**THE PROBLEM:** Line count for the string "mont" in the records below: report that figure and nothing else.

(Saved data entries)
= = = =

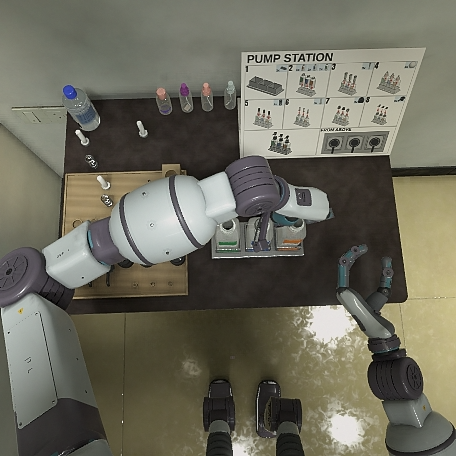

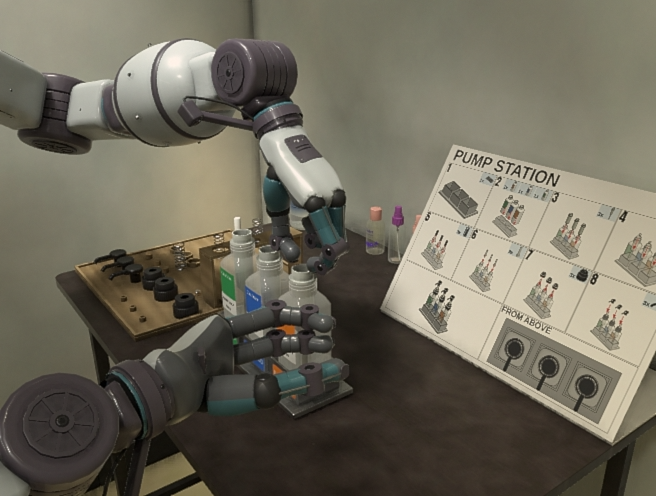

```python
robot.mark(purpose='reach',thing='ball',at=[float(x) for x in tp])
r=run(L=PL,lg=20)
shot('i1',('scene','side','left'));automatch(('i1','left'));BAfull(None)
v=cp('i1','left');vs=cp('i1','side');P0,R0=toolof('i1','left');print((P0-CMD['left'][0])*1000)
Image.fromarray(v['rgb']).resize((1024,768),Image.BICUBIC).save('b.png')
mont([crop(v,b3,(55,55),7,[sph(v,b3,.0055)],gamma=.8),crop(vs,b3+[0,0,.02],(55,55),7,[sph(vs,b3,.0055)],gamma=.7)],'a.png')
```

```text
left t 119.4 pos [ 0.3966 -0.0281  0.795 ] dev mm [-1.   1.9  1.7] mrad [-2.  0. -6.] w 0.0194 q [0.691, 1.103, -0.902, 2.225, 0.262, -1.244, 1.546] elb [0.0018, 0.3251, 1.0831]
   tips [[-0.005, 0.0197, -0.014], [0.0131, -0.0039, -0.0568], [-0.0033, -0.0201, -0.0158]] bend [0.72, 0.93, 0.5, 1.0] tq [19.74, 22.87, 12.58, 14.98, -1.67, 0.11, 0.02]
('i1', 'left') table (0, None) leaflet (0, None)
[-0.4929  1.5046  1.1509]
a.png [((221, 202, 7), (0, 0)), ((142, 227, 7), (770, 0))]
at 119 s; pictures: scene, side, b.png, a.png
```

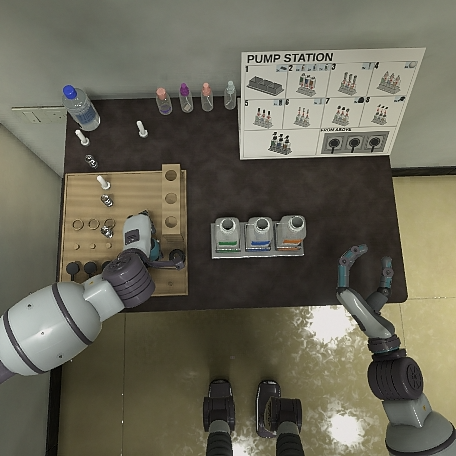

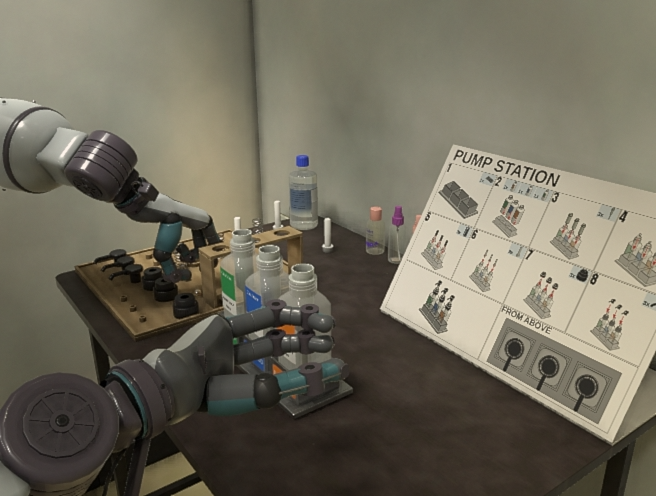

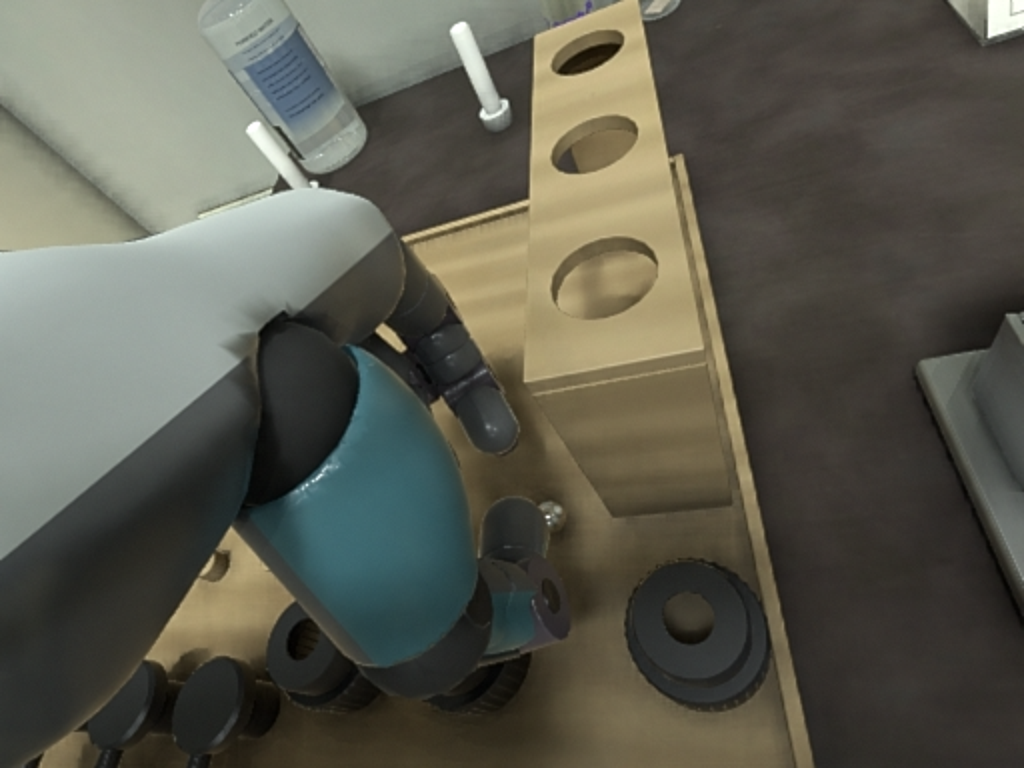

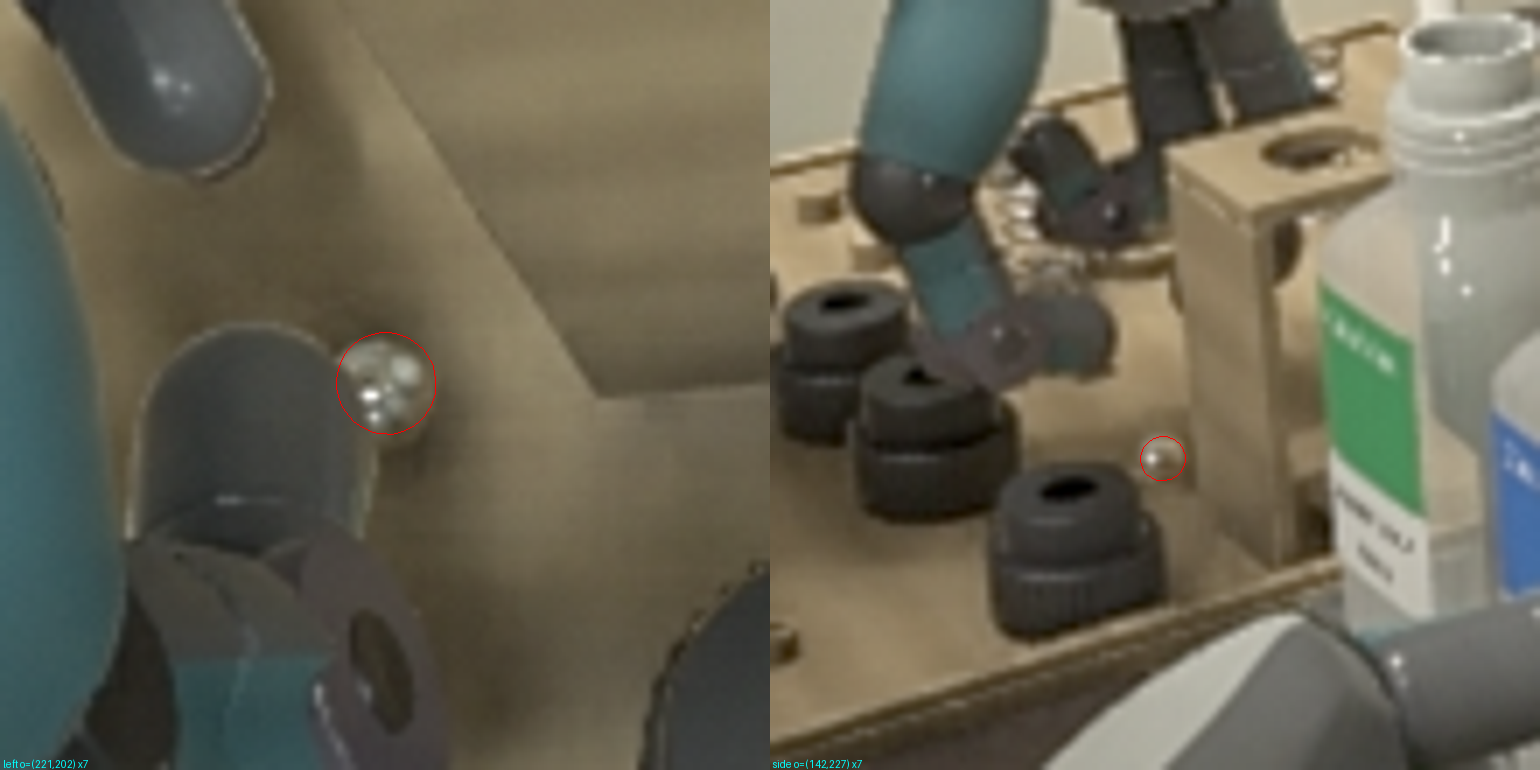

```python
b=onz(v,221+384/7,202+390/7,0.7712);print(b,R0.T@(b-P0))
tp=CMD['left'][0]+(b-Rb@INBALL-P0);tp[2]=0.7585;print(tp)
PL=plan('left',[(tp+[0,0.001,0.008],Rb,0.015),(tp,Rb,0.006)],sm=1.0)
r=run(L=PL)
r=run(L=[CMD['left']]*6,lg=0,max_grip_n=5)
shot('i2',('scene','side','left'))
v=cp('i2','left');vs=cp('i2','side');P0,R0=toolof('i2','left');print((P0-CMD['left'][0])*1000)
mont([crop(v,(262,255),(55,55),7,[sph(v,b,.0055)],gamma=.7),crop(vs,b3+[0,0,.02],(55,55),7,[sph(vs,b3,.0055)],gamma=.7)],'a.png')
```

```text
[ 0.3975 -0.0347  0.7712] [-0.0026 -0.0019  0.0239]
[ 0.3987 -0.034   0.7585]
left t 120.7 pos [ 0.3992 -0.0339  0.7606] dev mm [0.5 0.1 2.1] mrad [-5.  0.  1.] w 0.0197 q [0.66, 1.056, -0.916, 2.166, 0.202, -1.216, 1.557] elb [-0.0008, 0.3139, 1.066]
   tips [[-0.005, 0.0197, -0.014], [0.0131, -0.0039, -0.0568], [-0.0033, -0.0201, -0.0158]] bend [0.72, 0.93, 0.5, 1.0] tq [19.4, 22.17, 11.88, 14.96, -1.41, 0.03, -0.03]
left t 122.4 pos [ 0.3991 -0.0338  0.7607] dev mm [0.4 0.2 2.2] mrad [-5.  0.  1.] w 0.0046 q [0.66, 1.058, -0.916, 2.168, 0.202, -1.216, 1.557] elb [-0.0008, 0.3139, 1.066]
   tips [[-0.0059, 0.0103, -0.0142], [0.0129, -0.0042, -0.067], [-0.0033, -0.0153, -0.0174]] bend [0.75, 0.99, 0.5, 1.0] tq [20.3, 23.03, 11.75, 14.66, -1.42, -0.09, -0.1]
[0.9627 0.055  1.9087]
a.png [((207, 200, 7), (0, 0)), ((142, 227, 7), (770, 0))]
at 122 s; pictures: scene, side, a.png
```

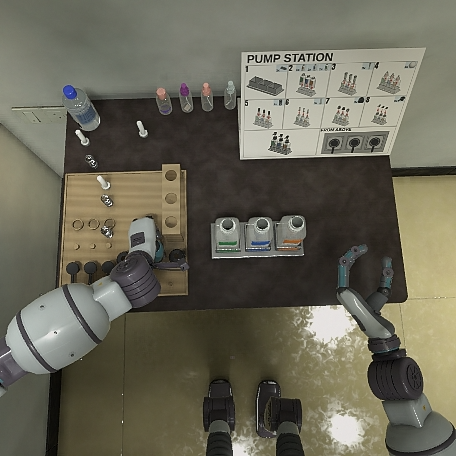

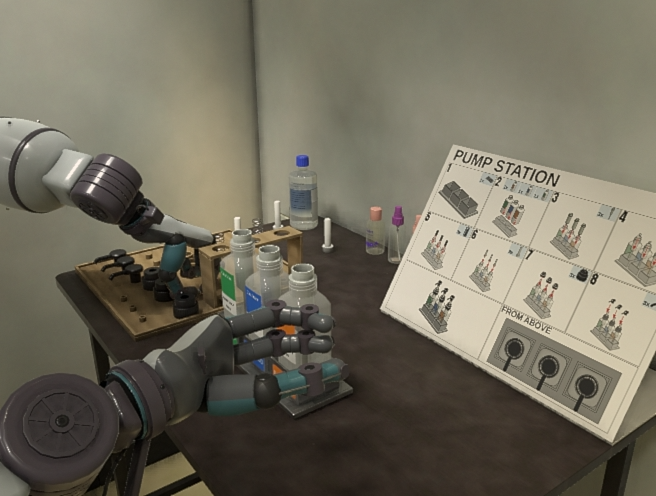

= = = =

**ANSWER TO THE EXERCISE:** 2